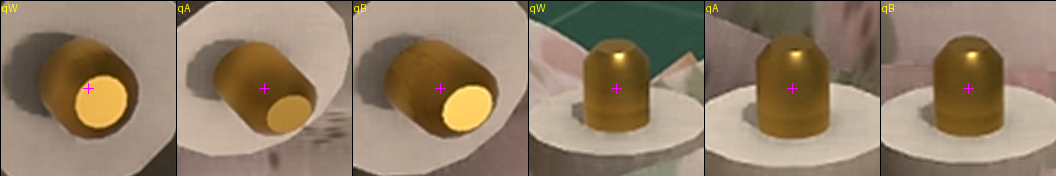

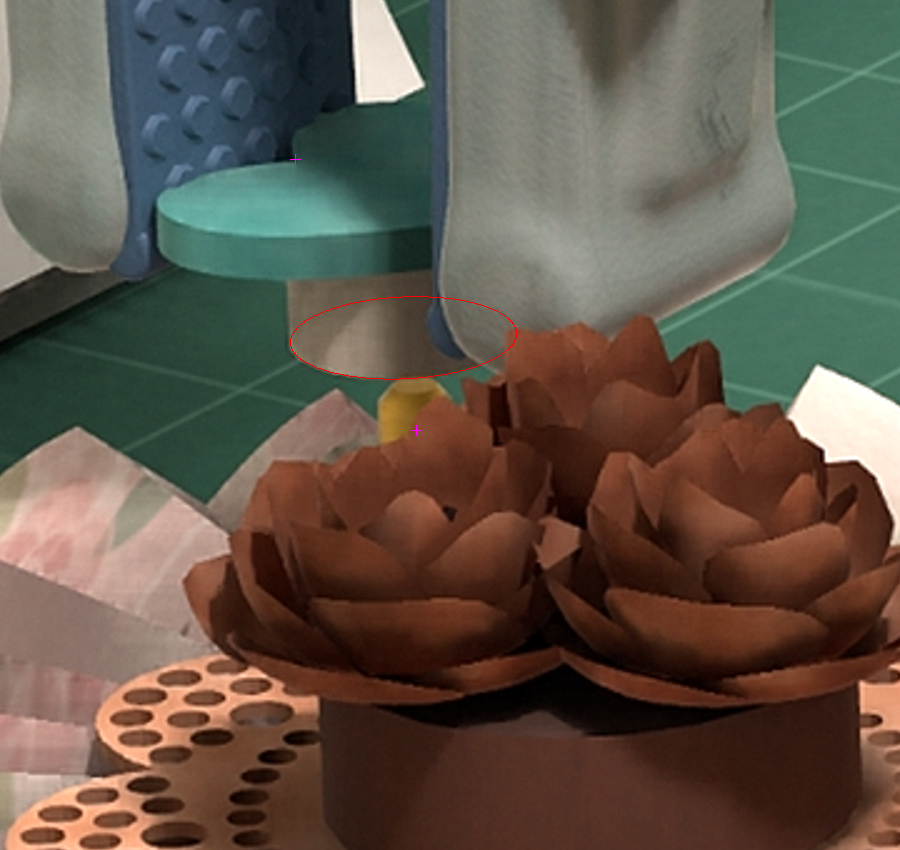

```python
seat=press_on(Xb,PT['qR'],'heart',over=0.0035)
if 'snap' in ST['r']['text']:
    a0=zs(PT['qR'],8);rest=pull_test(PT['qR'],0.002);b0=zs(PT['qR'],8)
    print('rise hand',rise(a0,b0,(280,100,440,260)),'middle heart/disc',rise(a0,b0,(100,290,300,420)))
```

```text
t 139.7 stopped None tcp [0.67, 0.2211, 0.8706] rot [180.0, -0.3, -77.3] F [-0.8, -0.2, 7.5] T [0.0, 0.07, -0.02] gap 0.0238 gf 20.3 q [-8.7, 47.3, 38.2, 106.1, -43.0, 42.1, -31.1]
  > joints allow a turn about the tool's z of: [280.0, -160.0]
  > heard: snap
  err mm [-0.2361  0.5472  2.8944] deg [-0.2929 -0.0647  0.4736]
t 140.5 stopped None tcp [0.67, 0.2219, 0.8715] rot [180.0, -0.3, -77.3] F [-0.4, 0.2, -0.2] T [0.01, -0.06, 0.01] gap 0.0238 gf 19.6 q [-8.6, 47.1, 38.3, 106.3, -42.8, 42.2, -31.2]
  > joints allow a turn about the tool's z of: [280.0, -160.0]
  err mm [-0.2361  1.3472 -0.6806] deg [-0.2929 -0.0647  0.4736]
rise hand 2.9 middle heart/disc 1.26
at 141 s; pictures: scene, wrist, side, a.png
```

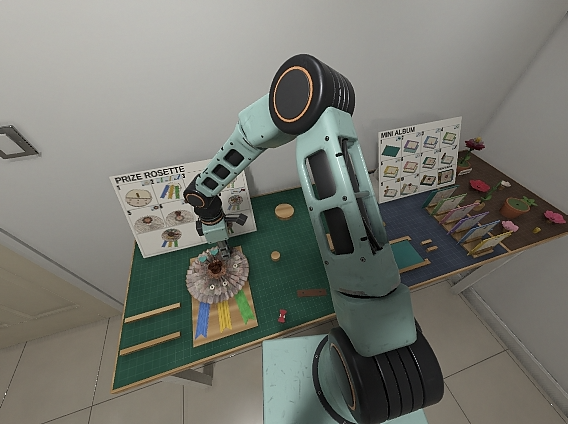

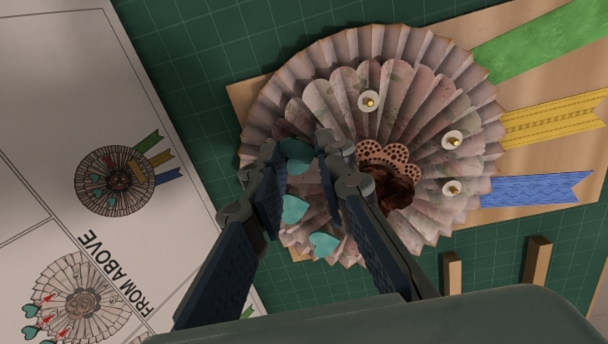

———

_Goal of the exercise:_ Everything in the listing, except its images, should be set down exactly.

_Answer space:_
```python
seat=press_on(Xb,PT['qR'],'heart',over=0.0035)
if 'snap' in ST['r']['text']:
    a0=zs(PT['qR'],8);rest=pull_test(PT['qR'],0.002);b0=zs(PT['qR'],8)
    print('rise hand',rise(a0,b0,(280,100,440,260)),'middle heart/disc',rise(a0,b0,(100,290,300,420)))
```

```text
t 139.7 stopped None tcp [0.67, 0.2211, 0.8706] rot [180.0, -0.3, -77.3] F [-0.8, -0.2, 7.5] T [0.0, 0.07, -0.02] gap 0.0238 gf 20.3 q [-8.7, 47.3, 38.2, 106.1, -43.0, 42.1, -31.1]
  > joints allow a turn about the tool's z of: [280.0, -160.0]
  > heard: snap
  err mm [-0.2361  0.5472  2.8944] deg [-0.2929 -0.0647  0.4736]
t 140.5 stopped None tcp [0.67, 0.2219, 0.8715] rot [180.0, -0.3, -77.3] F [-0.4, 0.2, -0.2] T [0.01, -0.06, 0.01] gap 0.0238 gf 19.6 q [-8.6, 47.1, 38.3, 106.3, -42.8, 42.2, -31.2]
  > joints allow a turn about the tool's z of: [280.0, -160.0]
  err mm [-0.2361  1.3472 -0.6806] deg [-0.2929 -0.0647  0.4736]
rise hand 2.9 middle heart/disc 1.26
at 141 s; pictures: scene, wrist, side, a.png
```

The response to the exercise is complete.